New post: comparing the US and Japan

Compare across several measures. Try to dig into hypothetical by decomposing GDP growth into total economy productivity, hours, population, epop for both countries. Also, standardize for population growth and compare GDP growth decomposed into total private and government consumption (ideally with health care and education set aside), net exports, investment (total, government and private).

New post: Long-term share of unemployment with MIS in [1,5]

There's some evidence that the CPS redesign in 1994 created problems for the unemployment duration variable. Usually, this is discussed from the perspective of short-term unemployment, but check whether it also affects the long-term share of unemployed.

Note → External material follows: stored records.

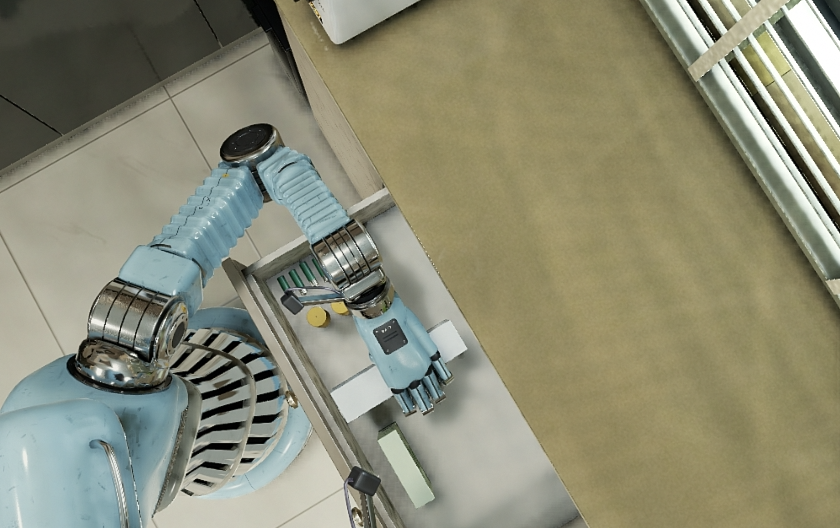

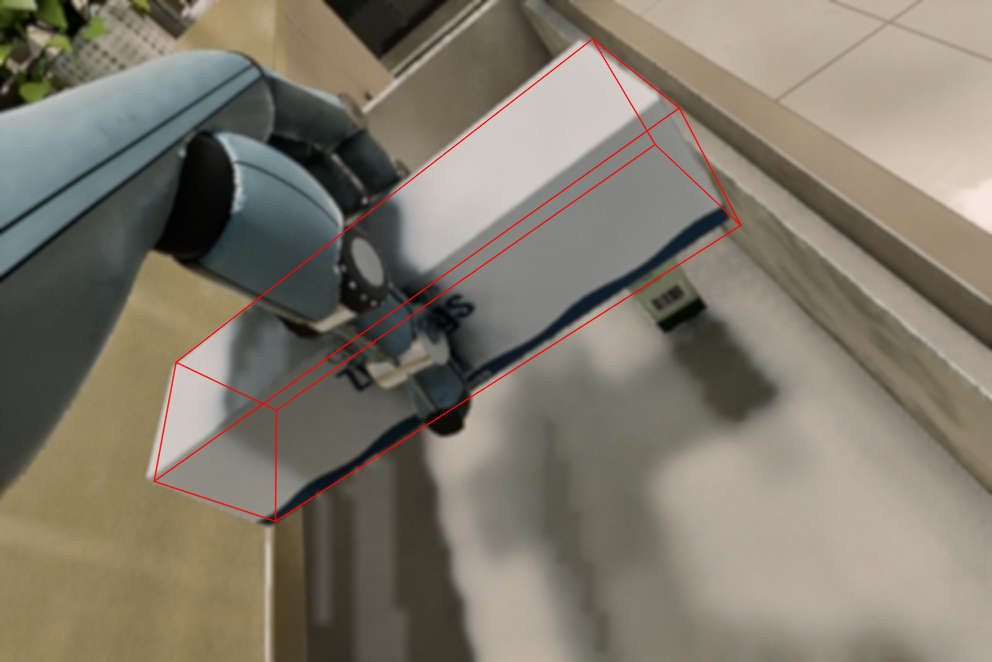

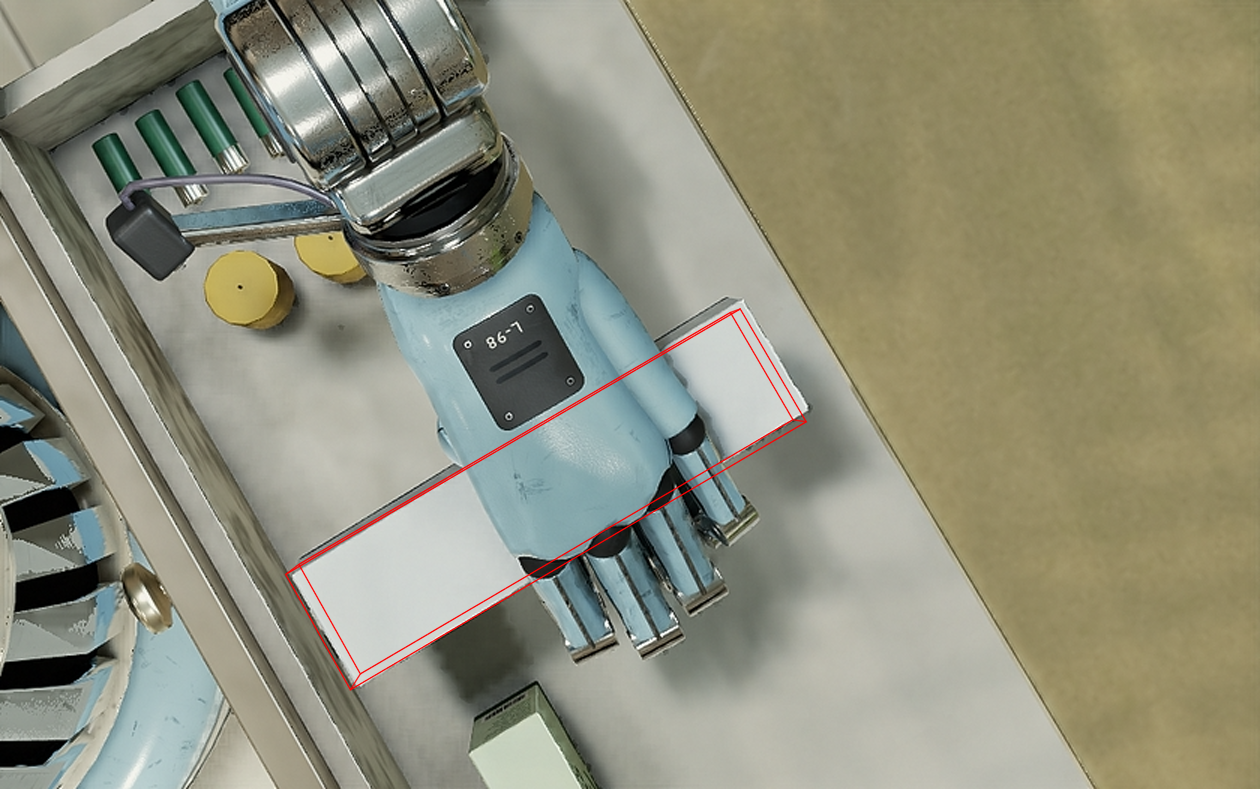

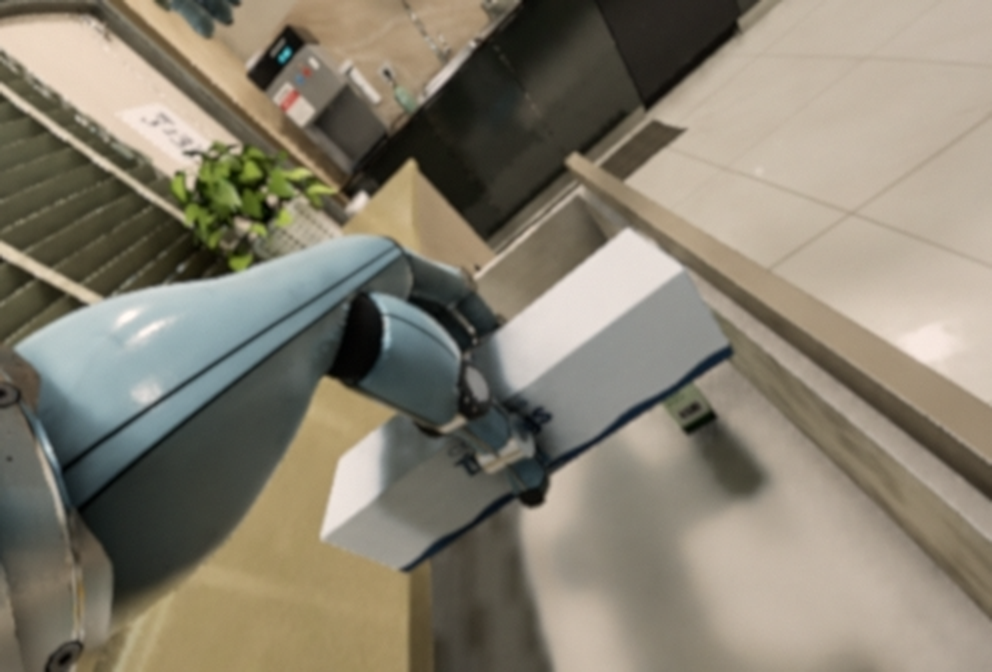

Basically, the issue is that the CPS interviewer stopped asking unemployment duration for people unemployed the previous month (and just code it as the previous month value plus 4 weeks). This doesn't apply to MIS in [1, 5] so that should be a much better sample for measuring unemployment duration.

If I don't get anything, just ignore it. If there is some difference, even small, write it up.

New post: teacher second jobs

Are teachers more likely to work second jobs (using CPS matching--basically want to know about summer different jobs) over time and compared to others.

New post: Severance policy

Write up some comments on a nationwide severance policy as a way to protect workers from disruption. Look into other country experiences.

New post: Wage-productivity gap by industry - range bar chart

A clever test of whether an industry faces a labor shortage is checking if the industry wage growth outpaces industry productivity growth. This could be summarized well in a range bar chart that shows the gap between wages and productivity by industry (5 year high, five year low, average, latest).